The border carbon adjustment sequencing argument
CLECA’s structural position is about sequencing. The European Union paired the phase-down of free industrial allocation with a Carbon Border Adjustment Mechanism, recognizing that declining free allocation without border protection accelerates relocation rather than reducing global emissions. California has no border carbon adjustment. CLECA therefore urges CARB to suspend further CAF reductions until a border carbon adjustment or equivalent embodied-carbon mechanism is in place — and supported CARB’s decision to defer post-2030 CAFs to a future rulemaking where that question can be squarely addressed.
Making the MDI workable
The most significant new mechanism in the amendments is the Manufacturing Decarbonization Incentive (MDI) — roughly 118 million allowances, on the order of $4 billion in value, reserved for industrial facilities undertaking major on-site decarbonization projects, with applications opening June 1, 2027. CLECA engaged the MDI design in detail and secured meaningful improvements in the 15-Day Modifications: a flat 0.8 CAF modifier in place of a steeply declining schedule that penalized projects by vintage; a spending window extended from five years to six–seven years, matched to real industrial project timelines; a first application deadline moved to June 2027 so facilities are not asked to apply before the regulation is in force; and expanded technology-neutral eligibility — including biomass fuel-handling infrastructure, waste heat recovery, and carbon capture capital costs.
CLECA’s remaining asks are precise: confirm that new facilities commencing production during the MDI window are eligible in their first year; set expenditure eligibility from the January 2026 ISOR date rather than September 2026, so facilities are not rewarded for deferring investment; and coordinate direct and indirect allocation so a facility that electrifies a gas-fired process — cutting its on-site emissions but raising its electricity purchases — is not left worse off for having decarbonized.

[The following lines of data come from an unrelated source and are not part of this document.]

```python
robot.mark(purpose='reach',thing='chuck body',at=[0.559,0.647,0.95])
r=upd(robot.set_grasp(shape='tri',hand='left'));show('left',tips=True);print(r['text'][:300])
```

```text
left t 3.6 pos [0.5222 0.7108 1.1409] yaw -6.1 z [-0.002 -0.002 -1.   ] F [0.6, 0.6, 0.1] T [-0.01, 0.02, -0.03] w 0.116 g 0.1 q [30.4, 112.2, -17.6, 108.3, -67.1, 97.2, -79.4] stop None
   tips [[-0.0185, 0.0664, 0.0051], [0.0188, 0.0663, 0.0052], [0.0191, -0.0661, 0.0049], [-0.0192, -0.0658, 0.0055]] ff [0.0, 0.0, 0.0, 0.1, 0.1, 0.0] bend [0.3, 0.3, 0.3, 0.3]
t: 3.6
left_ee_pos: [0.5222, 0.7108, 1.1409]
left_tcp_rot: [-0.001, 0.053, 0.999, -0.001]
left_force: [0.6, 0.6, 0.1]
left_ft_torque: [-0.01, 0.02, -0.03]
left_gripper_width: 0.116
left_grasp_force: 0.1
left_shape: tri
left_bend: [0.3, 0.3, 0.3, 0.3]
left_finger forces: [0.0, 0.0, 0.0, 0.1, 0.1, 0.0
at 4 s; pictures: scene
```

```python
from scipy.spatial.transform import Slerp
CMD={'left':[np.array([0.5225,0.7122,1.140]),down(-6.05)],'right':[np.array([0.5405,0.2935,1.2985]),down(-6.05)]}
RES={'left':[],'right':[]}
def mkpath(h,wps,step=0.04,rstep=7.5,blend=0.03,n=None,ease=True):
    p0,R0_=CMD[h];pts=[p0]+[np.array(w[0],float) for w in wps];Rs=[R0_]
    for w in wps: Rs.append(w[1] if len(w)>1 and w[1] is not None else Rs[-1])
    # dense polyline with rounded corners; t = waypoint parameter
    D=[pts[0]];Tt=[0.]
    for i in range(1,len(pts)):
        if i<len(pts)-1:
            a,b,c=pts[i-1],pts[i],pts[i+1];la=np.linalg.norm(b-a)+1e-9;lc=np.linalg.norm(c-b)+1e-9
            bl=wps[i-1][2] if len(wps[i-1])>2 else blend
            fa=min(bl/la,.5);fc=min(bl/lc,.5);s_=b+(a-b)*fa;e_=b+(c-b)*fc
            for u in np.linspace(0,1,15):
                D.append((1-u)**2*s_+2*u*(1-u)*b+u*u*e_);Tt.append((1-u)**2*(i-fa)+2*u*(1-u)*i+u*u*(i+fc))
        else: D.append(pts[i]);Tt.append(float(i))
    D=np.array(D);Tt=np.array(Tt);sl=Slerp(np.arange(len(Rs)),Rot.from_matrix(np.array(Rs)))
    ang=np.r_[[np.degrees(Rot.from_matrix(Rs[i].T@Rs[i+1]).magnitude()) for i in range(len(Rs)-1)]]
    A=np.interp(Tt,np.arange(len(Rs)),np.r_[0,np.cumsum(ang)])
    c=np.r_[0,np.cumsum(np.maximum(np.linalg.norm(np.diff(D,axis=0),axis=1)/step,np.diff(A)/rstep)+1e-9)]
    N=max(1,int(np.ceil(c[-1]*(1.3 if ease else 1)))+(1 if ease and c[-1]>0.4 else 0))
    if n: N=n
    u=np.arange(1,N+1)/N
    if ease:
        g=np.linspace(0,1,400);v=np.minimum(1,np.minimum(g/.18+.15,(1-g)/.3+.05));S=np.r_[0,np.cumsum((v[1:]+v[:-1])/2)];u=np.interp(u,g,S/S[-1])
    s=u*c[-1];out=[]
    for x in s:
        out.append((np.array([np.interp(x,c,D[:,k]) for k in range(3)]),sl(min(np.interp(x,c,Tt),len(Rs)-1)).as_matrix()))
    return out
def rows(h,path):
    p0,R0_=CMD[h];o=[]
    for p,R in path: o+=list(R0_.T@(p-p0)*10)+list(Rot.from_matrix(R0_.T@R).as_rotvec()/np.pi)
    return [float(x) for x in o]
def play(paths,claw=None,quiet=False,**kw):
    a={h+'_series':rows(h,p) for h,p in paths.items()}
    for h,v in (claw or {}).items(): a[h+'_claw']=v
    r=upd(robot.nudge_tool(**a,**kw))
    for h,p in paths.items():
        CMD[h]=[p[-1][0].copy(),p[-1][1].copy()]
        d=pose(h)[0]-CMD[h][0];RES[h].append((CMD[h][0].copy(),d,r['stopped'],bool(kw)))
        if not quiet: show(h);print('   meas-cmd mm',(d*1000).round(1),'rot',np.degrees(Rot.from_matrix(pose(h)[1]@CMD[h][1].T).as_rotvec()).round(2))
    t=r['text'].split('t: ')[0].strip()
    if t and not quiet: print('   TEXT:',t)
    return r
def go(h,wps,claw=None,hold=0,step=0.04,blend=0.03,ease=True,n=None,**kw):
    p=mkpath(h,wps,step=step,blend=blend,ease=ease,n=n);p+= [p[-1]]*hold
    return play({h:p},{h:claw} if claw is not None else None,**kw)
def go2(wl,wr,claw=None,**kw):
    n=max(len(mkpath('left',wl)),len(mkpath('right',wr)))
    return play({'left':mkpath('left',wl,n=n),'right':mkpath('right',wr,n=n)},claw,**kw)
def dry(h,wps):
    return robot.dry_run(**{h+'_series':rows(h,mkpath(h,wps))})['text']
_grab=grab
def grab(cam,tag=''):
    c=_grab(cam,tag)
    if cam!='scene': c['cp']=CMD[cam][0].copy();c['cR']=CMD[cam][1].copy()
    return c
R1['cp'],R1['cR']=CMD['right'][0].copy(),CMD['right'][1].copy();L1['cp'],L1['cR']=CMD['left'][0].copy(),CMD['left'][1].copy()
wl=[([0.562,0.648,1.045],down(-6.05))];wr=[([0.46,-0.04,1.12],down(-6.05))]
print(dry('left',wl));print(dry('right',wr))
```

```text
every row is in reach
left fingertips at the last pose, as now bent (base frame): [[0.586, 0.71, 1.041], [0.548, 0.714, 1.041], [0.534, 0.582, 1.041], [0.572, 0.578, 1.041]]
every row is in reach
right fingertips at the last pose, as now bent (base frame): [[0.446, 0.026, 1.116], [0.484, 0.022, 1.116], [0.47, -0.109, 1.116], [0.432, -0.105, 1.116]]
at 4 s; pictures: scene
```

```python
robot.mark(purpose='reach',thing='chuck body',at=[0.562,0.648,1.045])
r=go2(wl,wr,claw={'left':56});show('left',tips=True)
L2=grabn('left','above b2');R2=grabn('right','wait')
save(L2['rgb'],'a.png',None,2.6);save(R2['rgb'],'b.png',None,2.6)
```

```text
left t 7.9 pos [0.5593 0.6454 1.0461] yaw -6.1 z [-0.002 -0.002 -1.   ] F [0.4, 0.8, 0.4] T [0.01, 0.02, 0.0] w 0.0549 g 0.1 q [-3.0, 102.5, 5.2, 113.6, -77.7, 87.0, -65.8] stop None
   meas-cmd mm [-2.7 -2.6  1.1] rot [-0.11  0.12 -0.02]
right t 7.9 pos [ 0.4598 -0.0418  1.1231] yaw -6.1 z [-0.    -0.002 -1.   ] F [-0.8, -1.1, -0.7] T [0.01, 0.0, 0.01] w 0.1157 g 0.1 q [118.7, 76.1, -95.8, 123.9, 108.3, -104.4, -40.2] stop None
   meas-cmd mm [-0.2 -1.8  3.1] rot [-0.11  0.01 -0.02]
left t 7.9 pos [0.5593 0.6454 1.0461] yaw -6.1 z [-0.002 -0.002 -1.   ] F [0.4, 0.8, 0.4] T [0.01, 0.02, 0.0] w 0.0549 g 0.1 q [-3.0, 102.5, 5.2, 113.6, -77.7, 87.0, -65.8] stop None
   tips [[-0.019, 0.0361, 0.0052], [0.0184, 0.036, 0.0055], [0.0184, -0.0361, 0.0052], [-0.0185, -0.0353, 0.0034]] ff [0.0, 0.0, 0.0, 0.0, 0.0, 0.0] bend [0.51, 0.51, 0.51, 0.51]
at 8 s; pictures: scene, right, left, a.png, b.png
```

Electricity bill credits and the indirect allocation transition
The amendments also transition administration of indirect (electricity) emissions allocation from CPUC-administered California Industry Assistance credits toward CARB-published benchmarks. CLECA’s position is verification, not opposition: because the prior CPUC benchmarks were never published, CARB must publicly document that the new Table 9-1 electricity efficiency benchmarks are consistent with what EITE facilities received before — so an administrative handoff does not silently reduce leakage protection. CLECA also supported retaining the CPUC/utility route for distributing indirect emissions credits to non-covered opt-in entities.
The through-line across every CARB position is the same one CLECA carries at the CPUC: California’s climate program succeeds only if energy-intensive production decarbonizes in California — not by relocating to jurisdictions with weaker rules and dirtier grids.